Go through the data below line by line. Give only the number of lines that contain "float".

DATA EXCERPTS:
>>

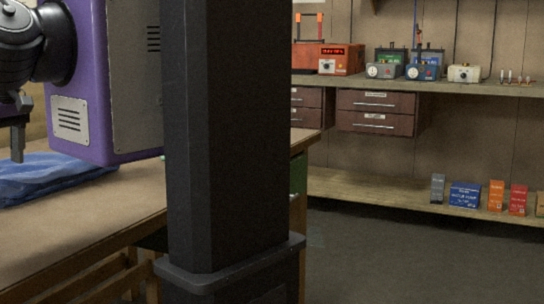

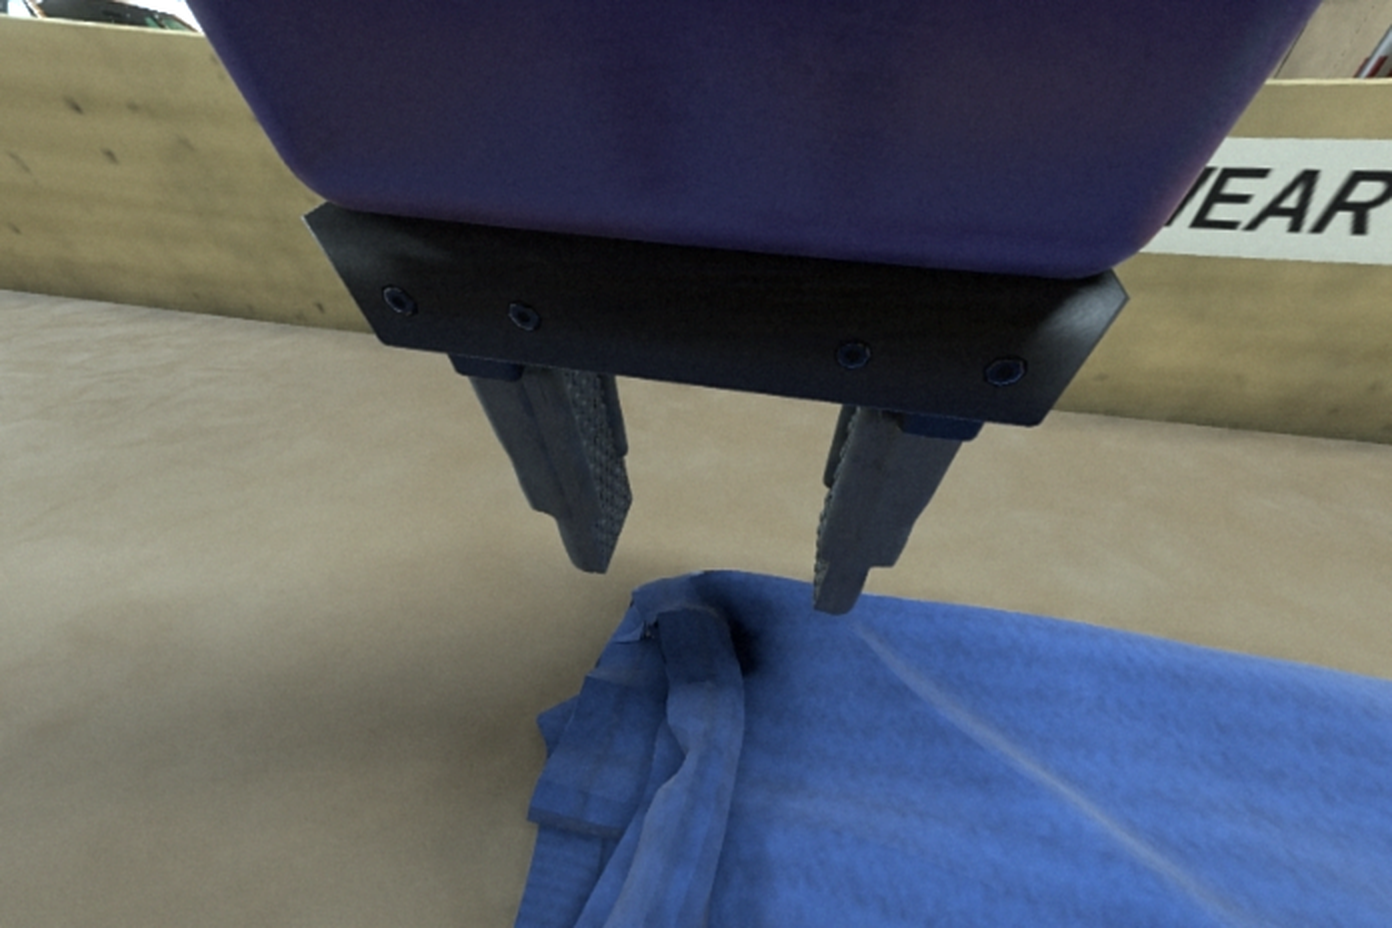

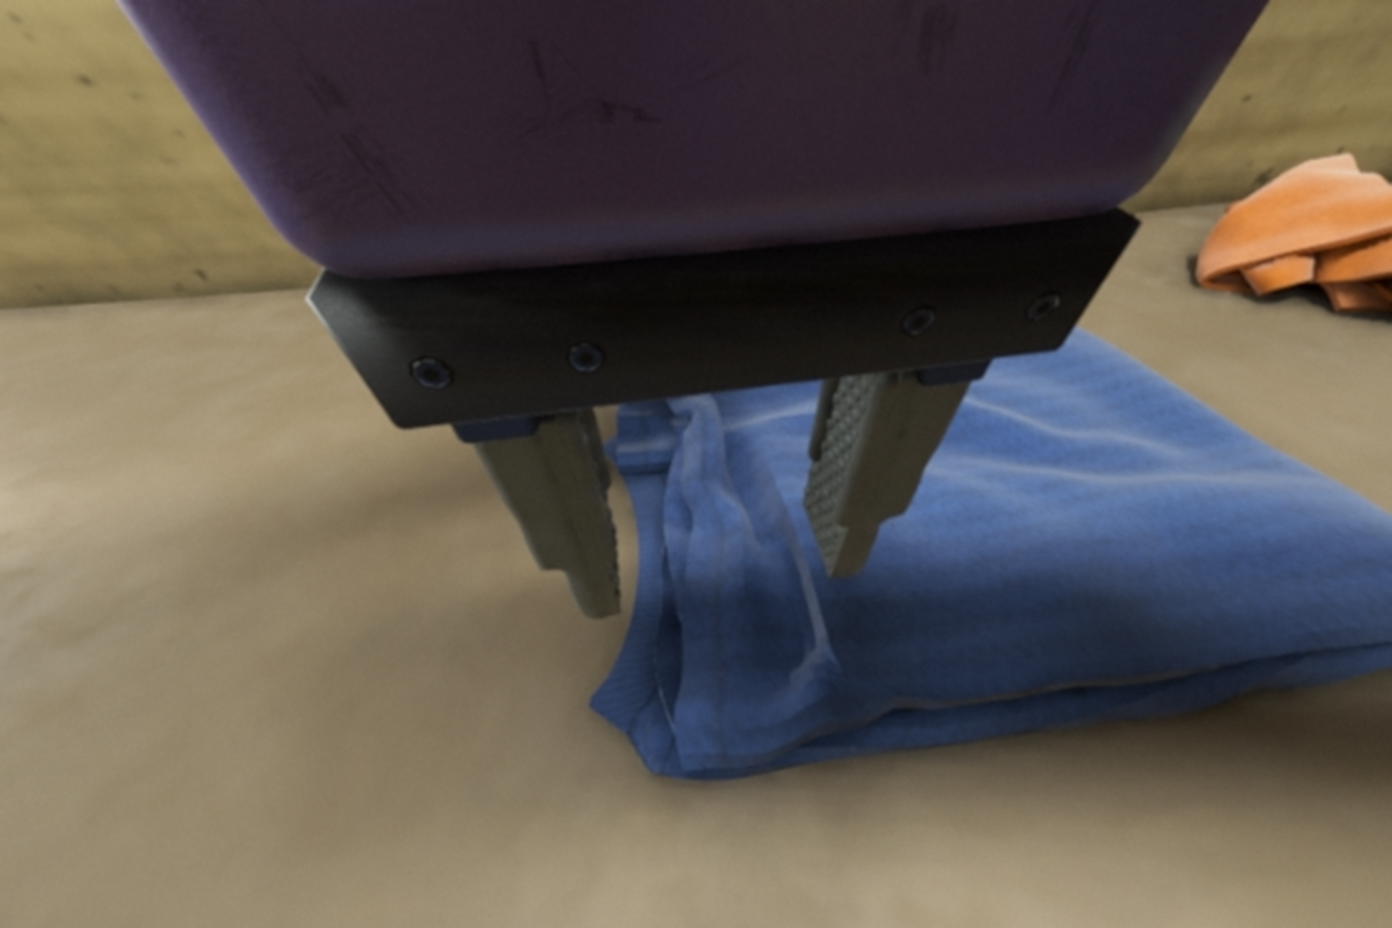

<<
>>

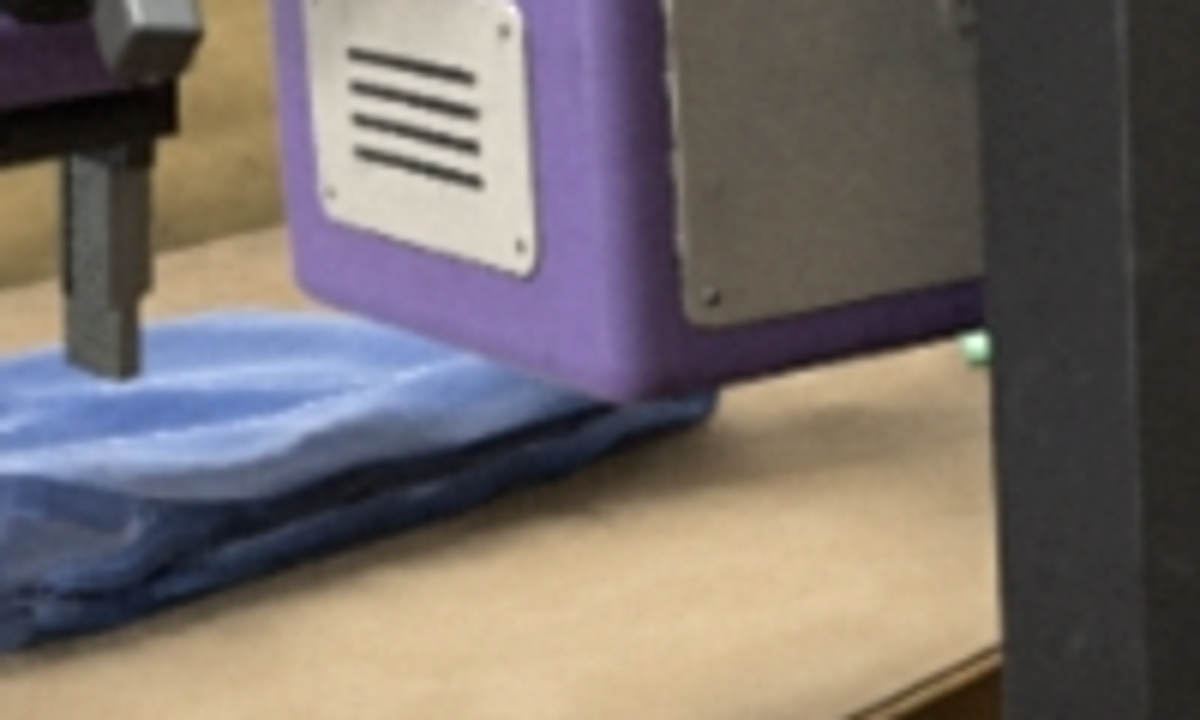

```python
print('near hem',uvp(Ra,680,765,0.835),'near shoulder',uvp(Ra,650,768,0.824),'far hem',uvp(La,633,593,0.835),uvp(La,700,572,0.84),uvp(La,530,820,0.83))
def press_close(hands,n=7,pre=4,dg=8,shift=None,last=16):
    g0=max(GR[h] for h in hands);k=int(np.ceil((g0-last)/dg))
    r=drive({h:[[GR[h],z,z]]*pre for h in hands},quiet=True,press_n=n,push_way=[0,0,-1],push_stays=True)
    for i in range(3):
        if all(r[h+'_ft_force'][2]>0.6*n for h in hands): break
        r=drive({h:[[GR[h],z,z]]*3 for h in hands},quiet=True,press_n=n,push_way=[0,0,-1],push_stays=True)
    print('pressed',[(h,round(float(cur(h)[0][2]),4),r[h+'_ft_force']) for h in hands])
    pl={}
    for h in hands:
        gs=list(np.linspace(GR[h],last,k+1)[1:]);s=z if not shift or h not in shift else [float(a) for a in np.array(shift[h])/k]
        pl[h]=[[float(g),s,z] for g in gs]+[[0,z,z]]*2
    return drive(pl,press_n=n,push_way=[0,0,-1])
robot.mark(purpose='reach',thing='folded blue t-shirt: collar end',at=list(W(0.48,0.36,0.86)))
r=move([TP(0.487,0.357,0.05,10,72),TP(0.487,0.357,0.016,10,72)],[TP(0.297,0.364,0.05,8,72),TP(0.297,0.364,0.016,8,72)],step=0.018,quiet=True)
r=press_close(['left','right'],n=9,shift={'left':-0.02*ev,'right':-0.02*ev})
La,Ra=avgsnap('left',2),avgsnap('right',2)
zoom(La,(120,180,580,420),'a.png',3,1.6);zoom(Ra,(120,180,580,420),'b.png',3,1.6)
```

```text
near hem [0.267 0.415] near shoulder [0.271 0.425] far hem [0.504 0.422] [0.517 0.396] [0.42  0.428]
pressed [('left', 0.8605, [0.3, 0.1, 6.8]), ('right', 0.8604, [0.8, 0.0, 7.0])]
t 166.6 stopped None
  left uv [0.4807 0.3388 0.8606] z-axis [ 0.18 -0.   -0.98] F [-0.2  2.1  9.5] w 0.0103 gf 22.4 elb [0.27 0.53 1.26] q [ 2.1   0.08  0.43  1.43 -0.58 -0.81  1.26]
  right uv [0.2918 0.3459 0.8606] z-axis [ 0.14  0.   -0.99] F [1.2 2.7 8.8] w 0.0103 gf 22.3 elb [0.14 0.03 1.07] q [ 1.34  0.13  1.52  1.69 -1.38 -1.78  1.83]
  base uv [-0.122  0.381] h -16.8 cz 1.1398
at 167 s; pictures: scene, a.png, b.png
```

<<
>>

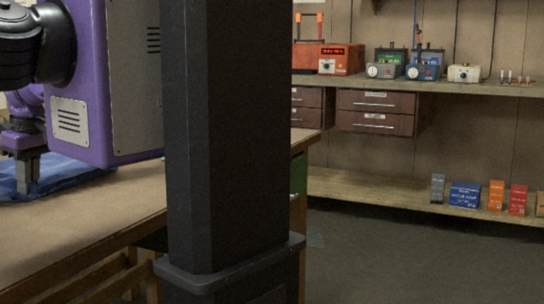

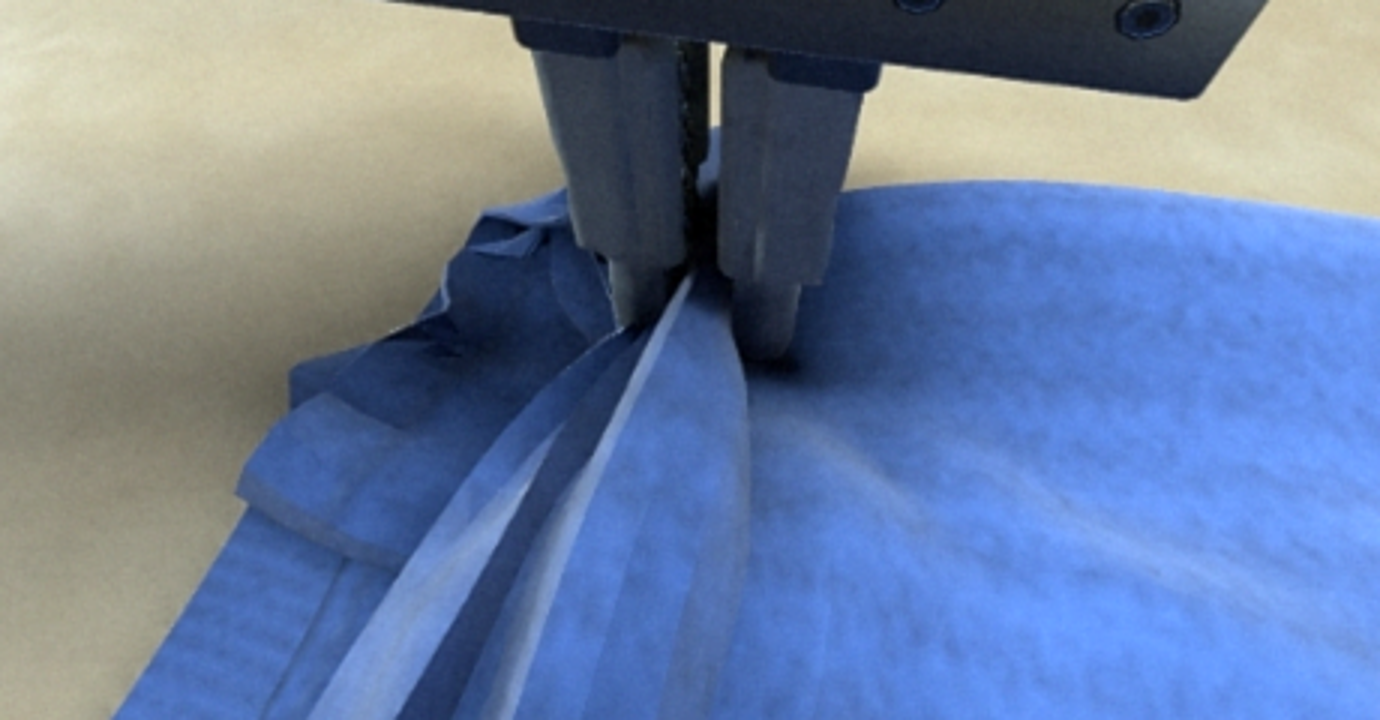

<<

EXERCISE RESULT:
3